A side-effect of using (4) is that $\phi(x)$ is no longer a local operator, because (4) and (2) differ by the nonlocal quantity (3), and "local" is defined by the original version (2). Keep this in mind when considering the infinite-volume limit, below.
 The infinite-volume limit 
To understand how the definition (5) leads to the expression $\ln|x-y|^2/\mu^2$ shown in the question, consider the infinite-volume limit. Before taking the infinite-volume limit, the correlation function (5) is a periodic function of both $x$ and $y$, with period $L$ in both dimensions. Explicitly,
$$
 \la\phi(x)\phi(y)\ra
 \propto \frac{1}{L^2}\sum_{p\neq (0,0)}\frac{e^{ip\cdot(x-y)}}{p^2},
\tag{6}
$$
where the components of $p$ are integers times $2\pi/L$. We can write this as
$$
 \la\phi(x)\phi(y)\ra
 \propto 
 \lim_{m\to 0}
 \left(\frac{1}{L^2}\sum_{p}\frac{e^{ip\cdot(x-y)}}{p^2+m^2}
 -\frac{1}{L^2m^2}\right)
\tag{7}
$$
where now the sum is over all wavenumbers $p$ because the zero-wavenumber term is explicitly subtracted.
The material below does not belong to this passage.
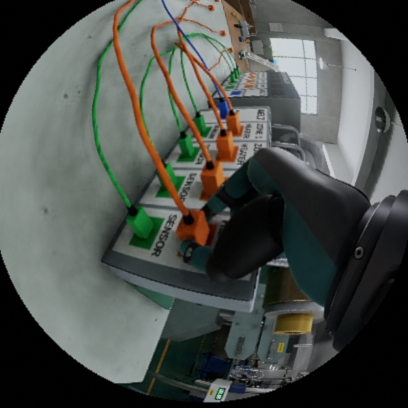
In the limit $L\to\infty$, the quantity in large parentheses becomes
$$
 \left(\frac{1}{L^2}\sum_{p}\frac{e^{ip\cdot(x-y)}}{p^2+m^2}
 -\frac{1}{L^2m^2}\right)
 \to
 \int\frac{d^2p}{(2\pi)^2}\ \frac{e^{ip\cdot(x-y)}}{p^2+m^2}
 \propto
 \int\frac{d^2p}{(2\pi)^2}\ \frac{e^{ip\cdot(x-y)m}}{p^2+1}.
\tag{8}
$$
Notice that the limit $m\to 0$ is no longer defined: the limits $L\to\infty$ and $m\to 0$ don't commute. At this point, we have two options:

*

*We can change the rules in the middle of the game and decide that we don't really need to take the limit $m\to 0$ after all. For $|x-y|m\ll 1$, this leads to the result shown in the question with $\mu\propto 1/m$. (Also see this post).


*We can accept that $\la\phi(x)\phi(y)\ra$ doesn't have an infinite-volume limit. That shouldn't bother us, because $\phi(x)$ isn't a local operator anyway. Correlation functions of local operators are the things we really care about.
The gradient $\pl\phi(x)$ is a local operator: like the action, it was already independent of the zero mode. In the infinite-volume limit, the correlation function $\la\pl\phi(x)\pl\phi(y)\ra$ has a monotonically decreasing magnitude as a function of $|x-y|$, as expected for local operators, and it's independent of the ad-hoc regulator $\mu\propto 1/m$.
The question is why $\la\phi(x)\phi(y)\ra$ doesn't have that property. At least in the approach I used here, the answer is that $\la\phi(x)\phi(y)\ra$ is undefined in the infinite-volume limit. We define it by arbitrarily keeping $m=1/\mu$ finite, and then the result shown in the question is valid for $|x-y|/\mu\ll 1$. For such values of $|x-y|$, the result shown in the question has a monotonically decreasing magnitude as a function of distance, as expected.